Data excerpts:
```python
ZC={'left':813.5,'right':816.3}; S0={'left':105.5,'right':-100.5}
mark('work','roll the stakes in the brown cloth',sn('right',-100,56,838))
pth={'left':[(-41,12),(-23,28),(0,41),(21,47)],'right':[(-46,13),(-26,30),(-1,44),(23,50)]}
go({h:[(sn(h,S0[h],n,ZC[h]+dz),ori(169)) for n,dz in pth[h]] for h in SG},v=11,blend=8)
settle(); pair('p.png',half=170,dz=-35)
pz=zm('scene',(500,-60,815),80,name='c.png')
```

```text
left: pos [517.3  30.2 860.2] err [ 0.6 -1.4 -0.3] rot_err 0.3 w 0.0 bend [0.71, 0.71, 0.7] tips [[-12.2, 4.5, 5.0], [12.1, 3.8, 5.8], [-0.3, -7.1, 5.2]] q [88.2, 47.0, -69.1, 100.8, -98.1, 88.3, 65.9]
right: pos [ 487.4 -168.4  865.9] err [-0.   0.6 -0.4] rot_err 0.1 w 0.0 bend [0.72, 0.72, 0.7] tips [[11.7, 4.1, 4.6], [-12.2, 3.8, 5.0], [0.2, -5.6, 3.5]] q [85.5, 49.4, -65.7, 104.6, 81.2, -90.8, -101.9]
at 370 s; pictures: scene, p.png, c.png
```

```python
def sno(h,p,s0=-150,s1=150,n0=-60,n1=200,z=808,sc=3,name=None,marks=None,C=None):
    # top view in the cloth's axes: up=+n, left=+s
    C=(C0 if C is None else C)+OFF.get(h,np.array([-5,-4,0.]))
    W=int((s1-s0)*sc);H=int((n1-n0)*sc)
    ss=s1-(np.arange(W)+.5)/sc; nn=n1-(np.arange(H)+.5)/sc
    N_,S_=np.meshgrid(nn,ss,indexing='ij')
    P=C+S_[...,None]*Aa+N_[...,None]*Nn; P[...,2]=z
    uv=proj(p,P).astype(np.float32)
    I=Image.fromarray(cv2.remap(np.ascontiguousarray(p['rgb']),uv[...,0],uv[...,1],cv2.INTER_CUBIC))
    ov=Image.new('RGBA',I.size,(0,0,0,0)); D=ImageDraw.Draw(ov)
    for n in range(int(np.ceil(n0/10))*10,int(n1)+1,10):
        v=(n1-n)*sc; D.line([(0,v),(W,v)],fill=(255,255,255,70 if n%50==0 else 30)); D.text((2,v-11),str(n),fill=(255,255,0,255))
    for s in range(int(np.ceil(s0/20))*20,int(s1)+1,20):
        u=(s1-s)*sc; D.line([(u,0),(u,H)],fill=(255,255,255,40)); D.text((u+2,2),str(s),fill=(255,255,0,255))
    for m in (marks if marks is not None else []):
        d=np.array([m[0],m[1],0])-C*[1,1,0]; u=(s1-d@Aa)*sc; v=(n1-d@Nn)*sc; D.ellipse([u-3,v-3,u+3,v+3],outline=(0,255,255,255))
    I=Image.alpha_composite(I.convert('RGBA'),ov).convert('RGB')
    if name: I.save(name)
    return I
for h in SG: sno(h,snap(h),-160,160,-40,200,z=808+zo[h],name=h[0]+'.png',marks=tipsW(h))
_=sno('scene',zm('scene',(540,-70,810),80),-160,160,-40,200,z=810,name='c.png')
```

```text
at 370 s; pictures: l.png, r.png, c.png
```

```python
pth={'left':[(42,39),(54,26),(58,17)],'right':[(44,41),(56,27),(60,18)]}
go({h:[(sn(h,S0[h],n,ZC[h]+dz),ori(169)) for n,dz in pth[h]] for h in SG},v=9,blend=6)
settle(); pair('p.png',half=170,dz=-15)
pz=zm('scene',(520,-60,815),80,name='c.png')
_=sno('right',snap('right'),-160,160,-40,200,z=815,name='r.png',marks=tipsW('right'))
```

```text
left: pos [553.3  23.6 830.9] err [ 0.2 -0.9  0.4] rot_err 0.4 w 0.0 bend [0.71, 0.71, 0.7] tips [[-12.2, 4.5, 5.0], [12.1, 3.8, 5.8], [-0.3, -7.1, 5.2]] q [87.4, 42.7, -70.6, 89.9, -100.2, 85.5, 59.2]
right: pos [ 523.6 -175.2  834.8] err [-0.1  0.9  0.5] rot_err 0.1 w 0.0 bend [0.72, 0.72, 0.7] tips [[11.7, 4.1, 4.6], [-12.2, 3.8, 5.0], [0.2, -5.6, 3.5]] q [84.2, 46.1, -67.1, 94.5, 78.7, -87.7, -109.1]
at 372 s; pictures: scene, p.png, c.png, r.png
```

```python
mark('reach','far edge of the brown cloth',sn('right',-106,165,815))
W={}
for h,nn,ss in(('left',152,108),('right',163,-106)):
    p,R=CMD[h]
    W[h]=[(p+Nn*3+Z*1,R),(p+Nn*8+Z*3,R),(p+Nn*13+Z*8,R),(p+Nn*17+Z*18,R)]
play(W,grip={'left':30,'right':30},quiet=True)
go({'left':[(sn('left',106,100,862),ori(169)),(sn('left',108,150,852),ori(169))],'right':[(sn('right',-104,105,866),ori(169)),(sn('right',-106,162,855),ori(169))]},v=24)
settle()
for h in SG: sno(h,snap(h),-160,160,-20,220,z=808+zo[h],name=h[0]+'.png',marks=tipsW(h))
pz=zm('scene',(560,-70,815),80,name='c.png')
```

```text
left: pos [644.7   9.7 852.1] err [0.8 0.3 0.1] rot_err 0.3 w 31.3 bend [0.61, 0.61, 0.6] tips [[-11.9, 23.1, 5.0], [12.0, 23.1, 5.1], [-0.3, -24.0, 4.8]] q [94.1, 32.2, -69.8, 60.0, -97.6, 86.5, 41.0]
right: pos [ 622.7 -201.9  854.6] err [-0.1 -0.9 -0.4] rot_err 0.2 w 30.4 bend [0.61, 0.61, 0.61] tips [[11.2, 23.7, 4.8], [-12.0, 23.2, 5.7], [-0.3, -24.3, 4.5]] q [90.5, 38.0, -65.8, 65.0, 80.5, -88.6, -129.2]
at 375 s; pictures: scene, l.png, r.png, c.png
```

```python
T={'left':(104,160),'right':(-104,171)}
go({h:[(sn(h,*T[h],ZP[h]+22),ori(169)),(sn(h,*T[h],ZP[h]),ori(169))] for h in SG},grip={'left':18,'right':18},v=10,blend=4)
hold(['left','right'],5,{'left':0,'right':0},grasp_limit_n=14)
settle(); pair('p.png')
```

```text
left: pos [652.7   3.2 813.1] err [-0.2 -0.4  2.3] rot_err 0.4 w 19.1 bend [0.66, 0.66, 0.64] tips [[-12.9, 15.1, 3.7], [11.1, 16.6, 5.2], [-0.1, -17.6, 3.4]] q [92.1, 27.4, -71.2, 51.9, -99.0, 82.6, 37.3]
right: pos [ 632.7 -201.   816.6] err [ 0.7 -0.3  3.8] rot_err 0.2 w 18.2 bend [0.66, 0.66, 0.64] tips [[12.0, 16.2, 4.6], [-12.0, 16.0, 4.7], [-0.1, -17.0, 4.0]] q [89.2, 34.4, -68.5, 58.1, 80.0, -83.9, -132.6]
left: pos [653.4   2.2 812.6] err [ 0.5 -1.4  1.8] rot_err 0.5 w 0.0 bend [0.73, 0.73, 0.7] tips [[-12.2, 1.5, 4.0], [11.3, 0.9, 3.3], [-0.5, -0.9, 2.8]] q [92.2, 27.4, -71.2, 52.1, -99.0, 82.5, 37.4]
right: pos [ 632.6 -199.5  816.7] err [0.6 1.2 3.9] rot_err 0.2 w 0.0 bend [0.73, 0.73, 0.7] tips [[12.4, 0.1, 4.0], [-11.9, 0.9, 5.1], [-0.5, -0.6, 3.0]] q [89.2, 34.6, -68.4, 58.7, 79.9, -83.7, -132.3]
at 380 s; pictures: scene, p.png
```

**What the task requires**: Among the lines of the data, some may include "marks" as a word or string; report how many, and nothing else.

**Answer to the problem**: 5